Just check the condition of the bigger connector from the two (smaller one is for the switch that turns on the RR DIFF LOCK light on the dash, which you already mentioned that it works)
The wires in the connector should be checked for continuity. You do this by lifting up the rear left seat, remove the rocker panel door plastic cover, and lift the carpet up to expose the fuel tank cover and a plastic holder between the door and the fuel tank cover with two connectors.
Use a multimeter to check for continuity of all the wires that you see there that connect to the bigger connector on the actuator at the diff. Specifically the ones that go into the bigger connector of the two on the actuator.
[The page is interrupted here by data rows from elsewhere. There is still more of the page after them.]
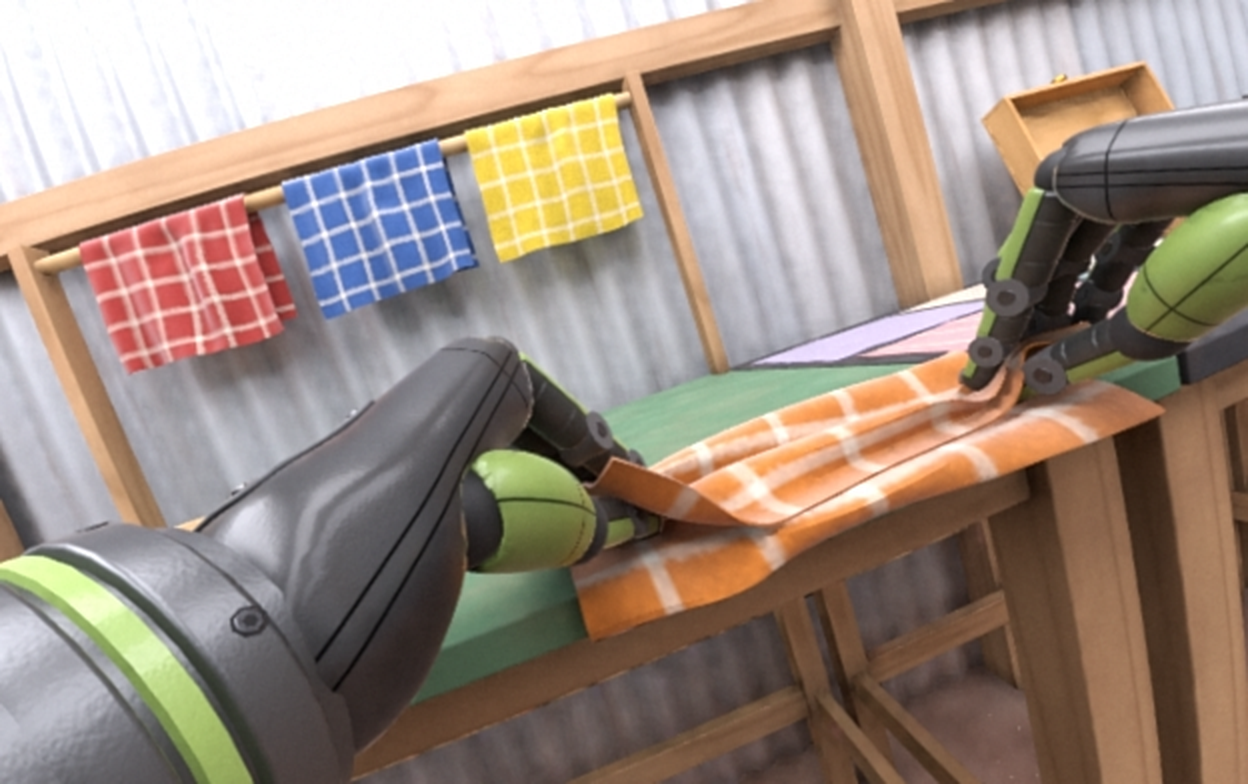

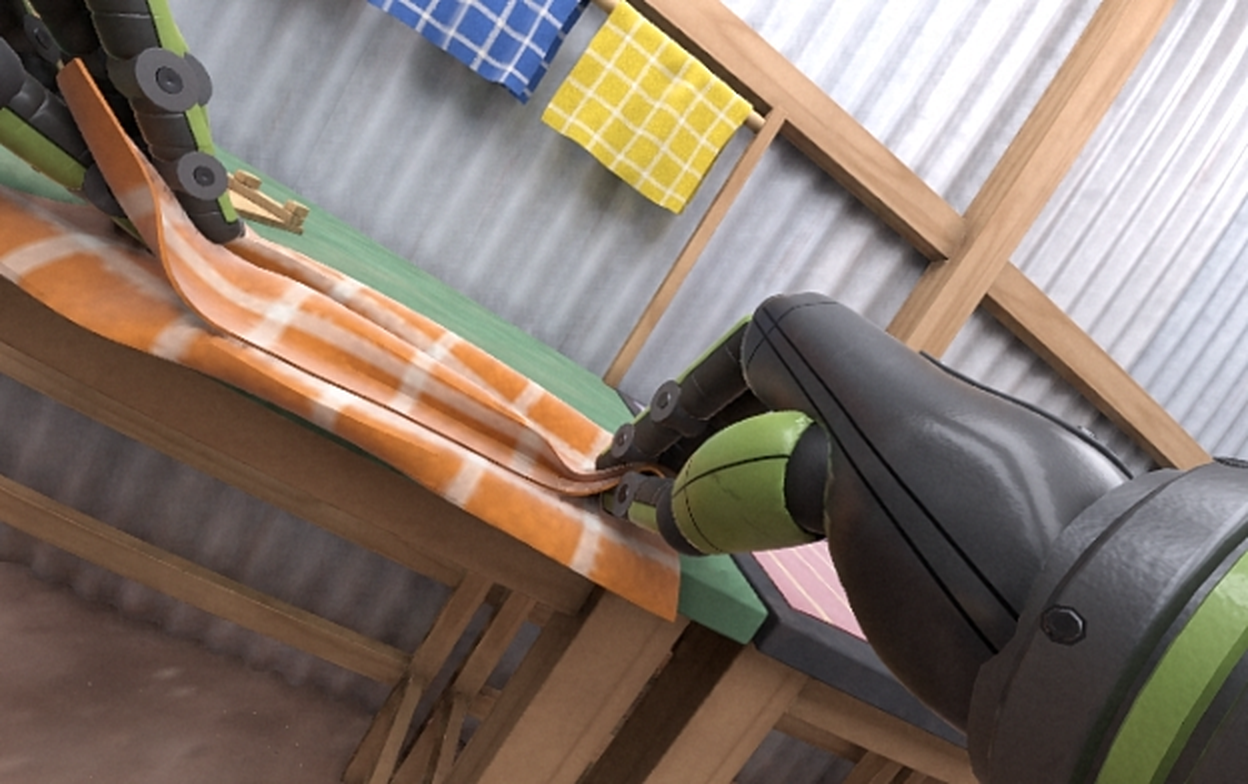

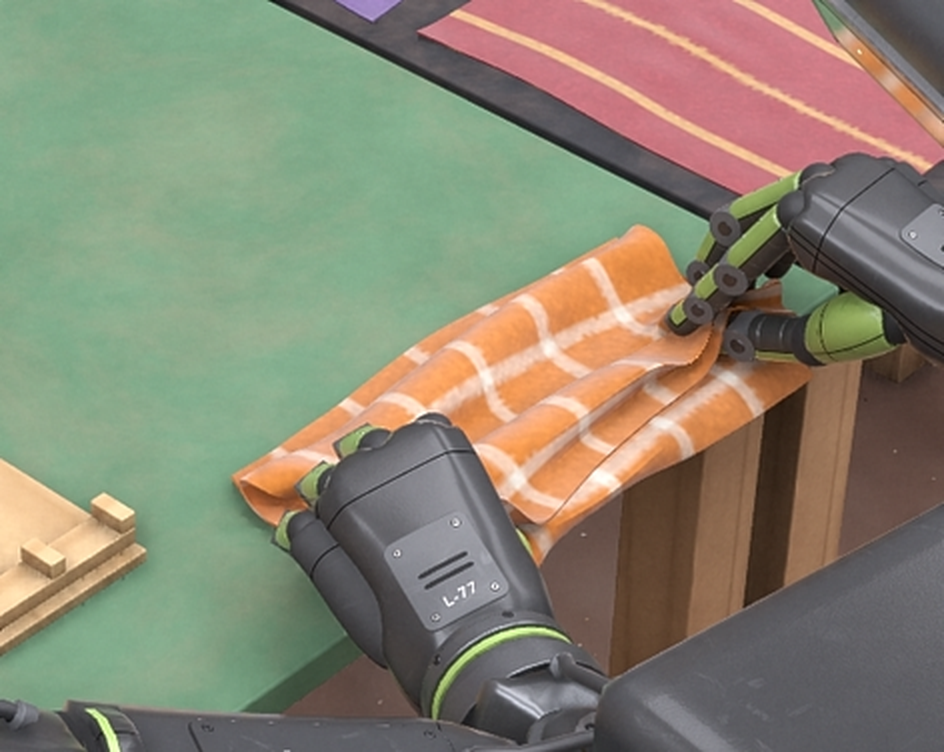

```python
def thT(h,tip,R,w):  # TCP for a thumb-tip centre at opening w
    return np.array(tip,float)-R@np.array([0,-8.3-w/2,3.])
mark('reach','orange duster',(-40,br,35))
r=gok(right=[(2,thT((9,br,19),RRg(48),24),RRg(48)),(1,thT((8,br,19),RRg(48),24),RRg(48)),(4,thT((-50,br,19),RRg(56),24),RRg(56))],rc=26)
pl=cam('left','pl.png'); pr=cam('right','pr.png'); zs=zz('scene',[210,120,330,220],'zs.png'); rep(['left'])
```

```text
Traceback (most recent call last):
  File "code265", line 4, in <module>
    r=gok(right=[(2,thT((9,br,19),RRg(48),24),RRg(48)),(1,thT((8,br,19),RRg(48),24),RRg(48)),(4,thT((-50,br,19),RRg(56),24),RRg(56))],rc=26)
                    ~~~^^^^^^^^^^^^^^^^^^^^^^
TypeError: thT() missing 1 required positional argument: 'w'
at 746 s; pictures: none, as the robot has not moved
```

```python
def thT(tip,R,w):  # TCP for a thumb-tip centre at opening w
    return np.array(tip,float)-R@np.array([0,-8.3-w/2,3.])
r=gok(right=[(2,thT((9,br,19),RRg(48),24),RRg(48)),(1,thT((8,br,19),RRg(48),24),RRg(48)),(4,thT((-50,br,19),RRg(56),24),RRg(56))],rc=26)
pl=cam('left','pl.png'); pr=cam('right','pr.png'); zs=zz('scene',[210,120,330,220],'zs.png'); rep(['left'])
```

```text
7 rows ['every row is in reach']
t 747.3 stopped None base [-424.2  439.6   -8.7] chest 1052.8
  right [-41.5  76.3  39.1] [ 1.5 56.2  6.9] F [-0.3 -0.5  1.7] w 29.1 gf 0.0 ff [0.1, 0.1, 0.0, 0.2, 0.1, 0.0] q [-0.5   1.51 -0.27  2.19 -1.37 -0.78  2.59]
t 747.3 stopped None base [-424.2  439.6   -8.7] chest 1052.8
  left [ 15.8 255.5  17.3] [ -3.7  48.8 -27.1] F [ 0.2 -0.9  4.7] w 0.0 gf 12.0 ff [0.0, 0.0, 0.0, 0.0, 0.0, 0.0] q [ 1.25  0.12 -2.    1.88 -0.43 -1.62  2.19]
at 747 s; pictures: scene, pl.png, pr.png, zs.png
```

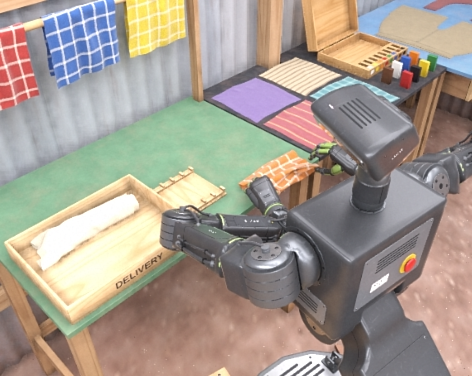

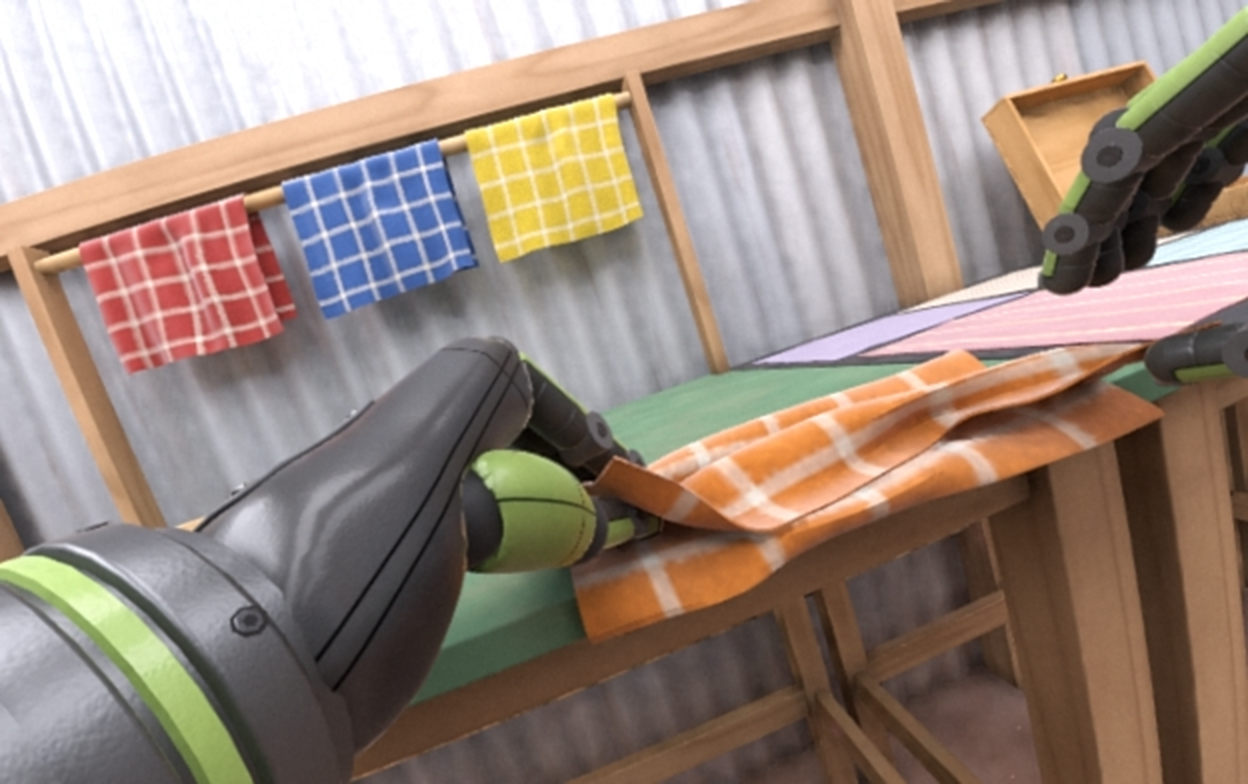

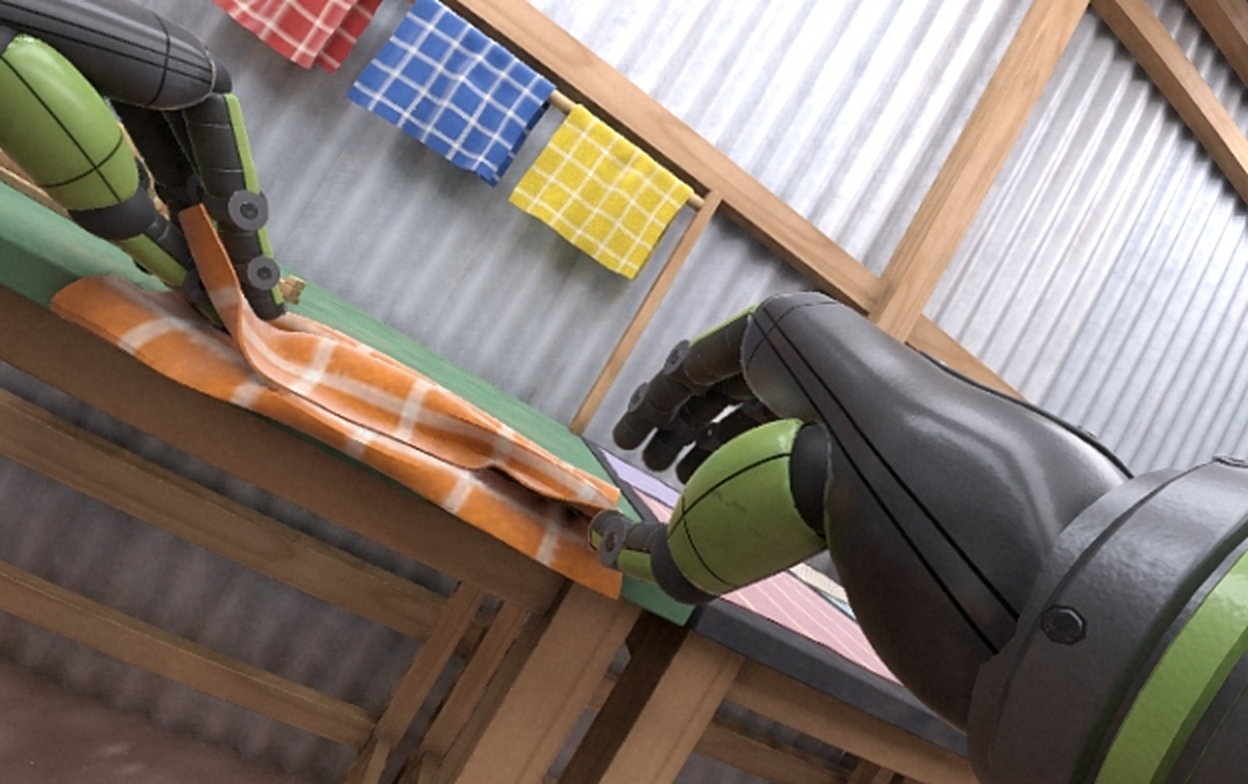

There should be:
a ground wire white/black,
a Light green/red,
a light green,
light green/black,
and a light green/yellow wire.
Visually and electrically check all those with the multimeter.
One of them (or more) usually brakes at the connector on the actuator, and you must repair it by removing the pin on the connector and soldering a new one to the broken wire and inserting it into the same position on the connector. If there arent any broken, check the next connector in that whole wire loom. It is mounted to the frame right next to the fuel tank ribbed fill hose on the rear of the tank.
Side note - the marking on the diagram that say B01 and BN2 which are the two connectors - B01 is the next connector that is mounted on a bracket to the frame, and BN2 is the one that is under the seat inside the cab.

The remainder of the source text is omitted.